Free Access
Volume 647, March 2021
Article Number A164
Number of page(s) 6
Section Stellar atmospheres
Published online 26 March 2021

© ESO 2021

1 Introduction

The stars with a B spectral type form a diverse group, with stars in different subgroups that present spectroscopic peculiarities. One of these groups are the Be stars, which are early-type rapid rotators that present, as their principal characteristic, emission lines of hydrogen and singly ionized metals. The origin of these lines is attributed to the presence of a gaseous envelope. According to the observational evidence, the most accepted model for the envelope is a viscous decretion disk in Keplerian rotation (Rivinius et al. 2013).
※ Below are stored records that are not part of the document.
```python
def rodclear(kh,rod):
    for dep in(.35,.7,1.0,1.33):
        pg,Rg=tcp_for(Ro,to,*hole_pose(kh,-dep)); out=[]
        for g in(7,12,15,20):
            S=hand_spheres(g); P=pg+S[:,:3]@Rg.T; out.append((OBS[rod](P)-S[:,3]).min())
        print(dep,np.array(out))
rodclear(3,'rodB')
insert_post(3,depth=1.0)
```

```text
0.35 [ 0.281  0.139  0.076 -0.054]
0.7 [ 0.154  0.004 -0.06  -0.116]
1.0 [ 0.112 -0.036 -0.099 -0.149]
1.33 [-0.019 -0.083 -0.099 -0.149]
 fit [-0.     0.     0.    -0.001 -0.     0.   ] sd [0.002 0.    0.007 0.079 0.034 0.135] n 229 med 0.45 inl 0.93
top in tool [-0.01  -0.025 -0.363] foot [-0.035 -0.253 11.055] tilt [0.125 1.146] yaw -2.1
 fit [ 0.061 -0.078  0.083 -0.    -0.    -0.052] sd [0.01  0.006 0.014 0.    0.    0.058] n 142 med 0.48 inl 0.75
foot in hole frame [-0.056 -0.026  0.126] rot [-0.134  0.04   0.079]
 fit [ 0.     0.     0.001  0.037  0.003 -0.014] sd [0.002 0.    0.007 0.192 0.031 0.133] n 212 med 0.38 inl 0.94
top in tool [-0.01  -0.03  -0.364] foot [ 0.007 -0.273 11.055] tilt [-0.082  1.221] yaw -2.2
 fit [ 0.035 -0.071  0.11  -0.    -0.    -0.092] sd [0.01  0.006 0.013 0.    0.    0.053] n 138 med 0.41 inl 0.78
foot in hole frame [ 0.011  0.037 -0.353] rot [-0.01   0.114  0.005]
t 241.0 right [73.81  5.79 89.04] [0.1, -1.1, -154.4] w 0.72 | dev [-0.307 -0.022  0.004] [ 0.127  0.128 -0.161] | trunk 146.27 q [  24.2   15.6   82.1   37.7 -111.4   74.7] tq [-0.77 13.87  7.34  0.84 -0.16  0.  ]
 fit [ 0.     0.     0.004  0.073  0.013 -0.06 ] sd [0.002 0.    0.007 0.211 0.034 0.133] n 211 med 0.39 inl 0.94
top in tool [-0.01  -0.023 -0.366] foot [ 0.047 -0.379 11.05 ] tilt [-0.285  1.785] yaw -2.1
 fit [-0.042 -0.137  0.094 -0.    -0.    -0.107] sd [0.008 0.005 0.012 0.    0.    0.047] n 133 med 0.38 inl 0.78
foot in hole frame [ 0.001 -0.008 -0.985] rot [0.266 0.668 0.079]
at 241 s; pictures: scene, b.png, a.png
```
Many of the Be stars present spectroscopic and photometric variability on different timescales: long-term variations that are linked to episodes of mass-ejection, leading to a decretion disk; short-term variations that could be a reflection of stellar pulsations or rotational modulation; and V/R cyclic variations (variation of the violet to red peak ratio in double-peaked emission line profiles) attributed to the precession of a global one-armed oscillation in the disk (Okazaki 1991). In the near infrared (NIR) spectral region, the presence of the disk is revealed through a moderated flux excess and hydrogen recombination lines. Particularly, K-band spectra of Be stars display numerous lines of Pfund (Pf) series, together with lines of Brackett and Paschen series, where the main transitions are Brγ, Brδ, and Paα. The profiles of these lines are sensitive to the physical properties and dynamical structure of their line-forming regions (Marlborough et al. 1997; Cidale et al. 2000; Mennickent et al. 2009; Granada et al. 2010; Cochetti 2019). In this context, NIR spectroscopy of Be stars constitutes a valuable tool to study the origin and evolution of the disk.
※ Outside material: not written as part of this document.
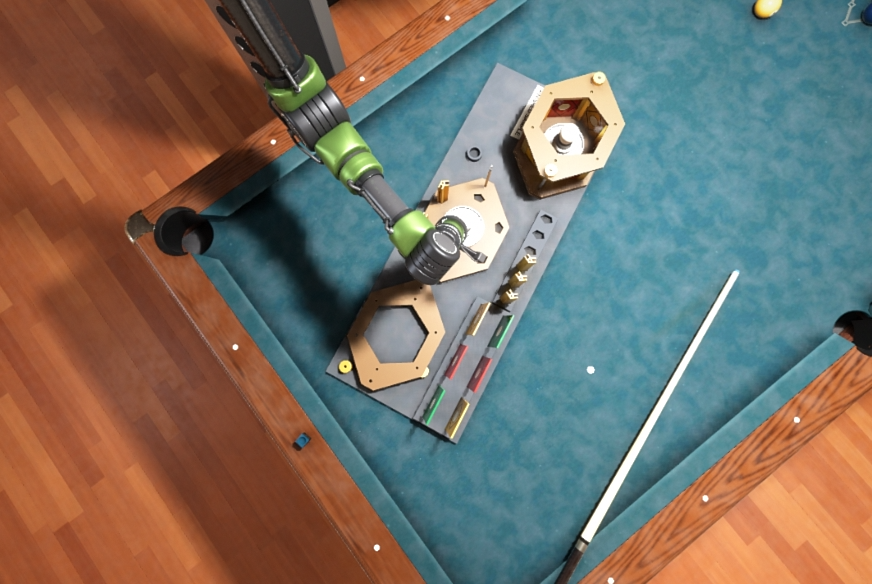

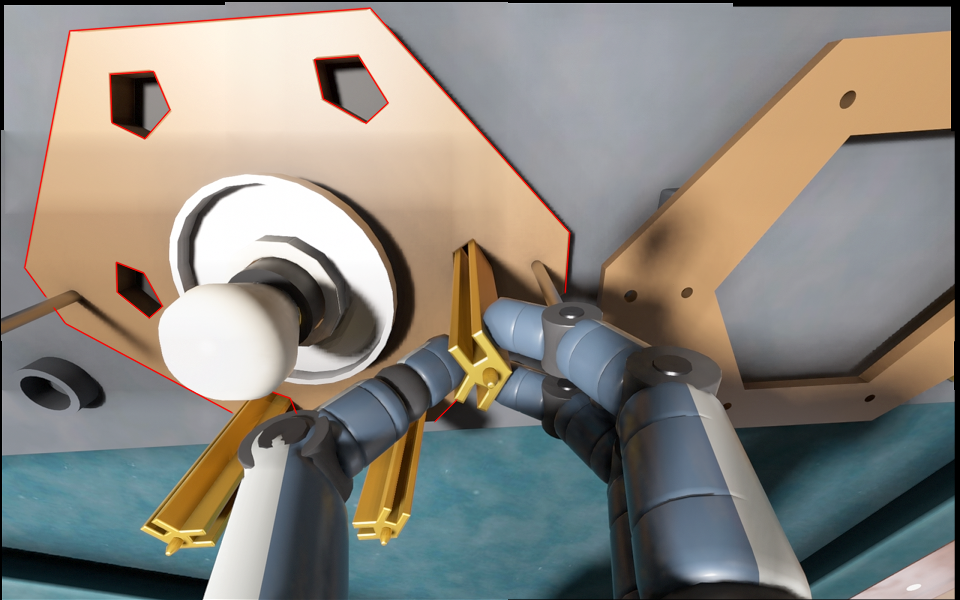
There are other peculiar groups of objects with some similarities to Be stars. The B[e] stars present the typical emission spectra that characterize the Be stars, together with forbidden emission lines and a strong flux excess in the NIR and mid-IR spectral regions because of the presence of a circumstellar envelope of gas and dust. The B[e] star group includes the following objects in different evolutionary stages (Lamers et al. 1998): B[e] supergiants (B[e]SG), pre-main-sequence objects (Herbig B[e]), compact planetary nebulae (cPNB[e]), symbiotic B[e] stars (SymB[e]), or unclassified B[e] type stars (unclB[e]). The heterogeneous spectral characteristics in this group of objects reveal the presence of regions with very different properties in the envelope: the region nearest to the star where the hydrogen emits, a region a little colder and further away from the central star where the metal lines and molecules would form, and an outermost cold region where the dust would be located (Swings 1973). The dust becomes evident because of the strong IR excess, and the molecules could be observed mainly because of the emission of the CO molecule (Kraus 2009; Oksala et al. 2012; Liermann et al. 2014; Ilee et al. 2014).

In this work, we report the first 12CO band emission ever seen in a classical Be star: 12 Vul. Parameters of the 12CO emitting region were obtained by modeling the spectrum. We discuss the evolution of the envelope of 12 Vul inthe last years and propose different scenarios that could explain the presence of this 12CO emission.

2 12 Vul

12 Vul (HD 187811) is a Be star of spectral type B2.5 V and a member of the Local Association or Pleiades moving group (Eggen 1975; Hoffleit & Jaschek 1991). It has been cataloged as a double-line spectroscopic binary by Chini et al. (2012), with a 3.7 day period (Eggen 1975). However, other authors have reported no evidence of the presence of a companion (Wang et al. 2018; Horch et al. 2020). Based on HIPPARCOS photometry, Hubert et al. (2000) reported that 12 Vul showed short-lived (100–200 days) outbursts, while Lefèvre et al. (2009) described the photometric variability observed as unsolved.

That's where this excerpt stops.